Plantador de arroz emigra para o Paraguai
Sem área para expandir em Santa Catarina, famílias arrozeiras investem no país vizinho.
Rio do Sul – Assim como os colonizadores de Santa Catarina vieram da Europa com destino às mais diversas regiões do Estado, descendentes dessas famílias estão de malas prontas para reviverem essas imigrações históricas. Desta vez, a origem é o território catarinense, e o destino são terras alagáveis, propícias para o plantio do arroz irrigado, nas províncias de Missiones e Itapúa, no vizinho Paraguai. As famílias são do Vale do Itajaí, uma das principais regiões produtoras do cereal no País, que não conta mais com nenhuma terra disponível para o plantio da cultura.
A oportunidade de investimento na cultura do arroz está sendo gerada pelo próprio governo paraguaio, que sonha com um projeto de produção de cereal irrigado numa área de 150 mil hectares, às margens do rio Paraná. Os arrozeiros catarinenses estão sendo organizados pela Associação Agrícola Bela Aliança, com sede em Rio do Sul e desenvolve o Projeto El Visão, para a busca de novas terras para os agricultores, desde o ano passado.
Em novembro, uma comitiva de produtores e lideranças do Vale do Itajaí esteve no Paraguai e conheceu os experimentos de produção de arroz irrigado pré-germinado, cuja semente só é produzida em Santa Catarina e a tecnologia de plantio só era dominada no Estado.
Duas máquinas que fazem o plantio já foram importadas por produtores que imigraram para o Paraguai, com duas carretas de sementes. As exportações somaram US$ 90 mil, segundo conta o diretor-financeiro da Associação Bela Aliança, Joel Fronza. De acordo com ele, toda a semente usada pelos catarinenses no Paraguai será importada do Estado.
A partir do ano que vem, a expectativa é de que os produtores catarinenses plantem 3 mil hectares de arroz no Paraguai, numa média de 200 hectares por família, o que significa a imigração de pelo menos 15 famílias do Vale do Itajaí.
Os imigrantes, conforme Fronza, devem arrendar as terras, pagando 15% sobre a renda obtida – a metade do que pagariam em Santa Catarina, por áreas bem menores.

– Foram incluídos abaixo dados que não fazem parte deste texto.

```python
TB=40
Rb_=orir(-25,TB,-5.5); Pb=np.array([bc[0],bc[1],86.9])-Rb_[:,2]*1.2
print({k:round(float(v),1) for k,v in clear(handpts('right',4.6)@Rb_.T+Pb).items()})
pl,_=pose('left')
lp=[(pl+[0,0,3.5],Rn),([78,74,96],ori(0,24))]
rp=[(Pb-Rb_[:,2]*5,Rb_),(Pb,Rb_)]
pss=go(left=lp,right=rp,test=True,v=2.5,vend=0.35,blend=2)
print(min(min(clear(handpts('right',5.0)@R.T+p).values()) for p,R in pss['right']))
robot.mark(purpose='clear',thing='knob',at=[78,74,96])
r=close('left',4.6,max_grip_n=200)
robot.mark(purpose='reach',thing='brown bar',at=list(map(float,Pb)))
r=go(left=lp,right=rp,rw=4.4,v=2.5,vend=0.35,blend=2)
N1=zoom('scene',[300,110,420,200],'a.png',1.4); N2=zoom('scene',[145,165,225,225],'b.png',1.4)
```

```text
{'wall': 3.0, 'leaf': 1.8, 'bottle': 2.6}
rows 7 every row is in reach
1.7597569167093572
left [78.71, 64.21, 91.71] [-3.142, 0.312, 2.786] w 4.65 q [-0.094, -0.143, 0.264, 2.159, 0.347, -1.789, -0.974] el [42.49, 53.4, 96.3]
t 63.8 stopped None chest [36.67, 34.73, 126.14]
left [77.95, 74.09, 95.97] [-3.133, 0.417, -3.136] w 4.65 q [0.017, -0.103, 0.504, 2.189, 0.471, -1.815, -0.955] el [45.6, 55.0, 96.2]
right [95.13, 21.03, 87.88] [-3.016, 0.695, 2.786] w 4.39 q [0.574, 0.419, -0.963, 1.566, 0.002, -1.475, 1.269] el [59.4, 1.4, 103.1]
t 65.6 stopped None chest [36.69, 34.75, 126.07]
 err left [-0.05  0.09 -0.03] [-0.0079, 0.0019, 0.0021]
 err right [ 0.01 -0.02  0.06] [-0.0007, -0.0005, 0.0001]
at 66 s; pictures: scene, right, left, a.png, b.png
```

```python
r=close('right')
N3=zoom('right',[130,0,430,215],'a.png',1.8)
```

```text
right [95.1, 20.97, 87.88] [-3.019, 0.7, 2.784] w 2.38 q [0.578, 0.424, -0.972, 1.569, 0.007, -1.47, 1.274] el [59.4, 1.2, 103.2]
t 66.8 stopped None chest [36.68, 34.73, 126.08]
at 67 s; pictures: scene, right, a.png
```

– Em Santa Catarina, nós chegamos no limite. A única saída é a procura por novas terras – assegura o dirigente.
O coordenador do Projeto Arroz em Santa Catarina pela Empresa de Pesquisa e Extensão Rural do Estado (Epagri), José Alberto Noldin, confirma que o Estado já atingiu o limite para a área plantada com o cereal. São 145 mil hectares, que rendem a terceira maior produção do País, de 1,045 milhão de toneladas, com a melhor produtividade: 7,5 toneladas por hectare.
Em algumas propriedades do Vale do Itajaí, há agricultores obtendo até 14 toneladas por hectare. Os arrozeiros, entretanto, estão assustados com as quedas cíclicas de preços e, no ano que vem, devem investir menos nas propriedades sem reduzir a área plantada.
A produção total de arroz no Paraguai corresponde a menos de um terço da catarinense. São 50 mil hectares com 300 mil toneladas ao ano. Para o coordenador do Projeto Arroz da Epagri, o principal desafio dos imigrantes será a prospecção de novos mercados. Ele lembra que o Brasil é auto-suficiente e avalia que se essa nova produção ficar no mercado regional – Mercosul principalmente – pode contribuir para manter os preços em baixa.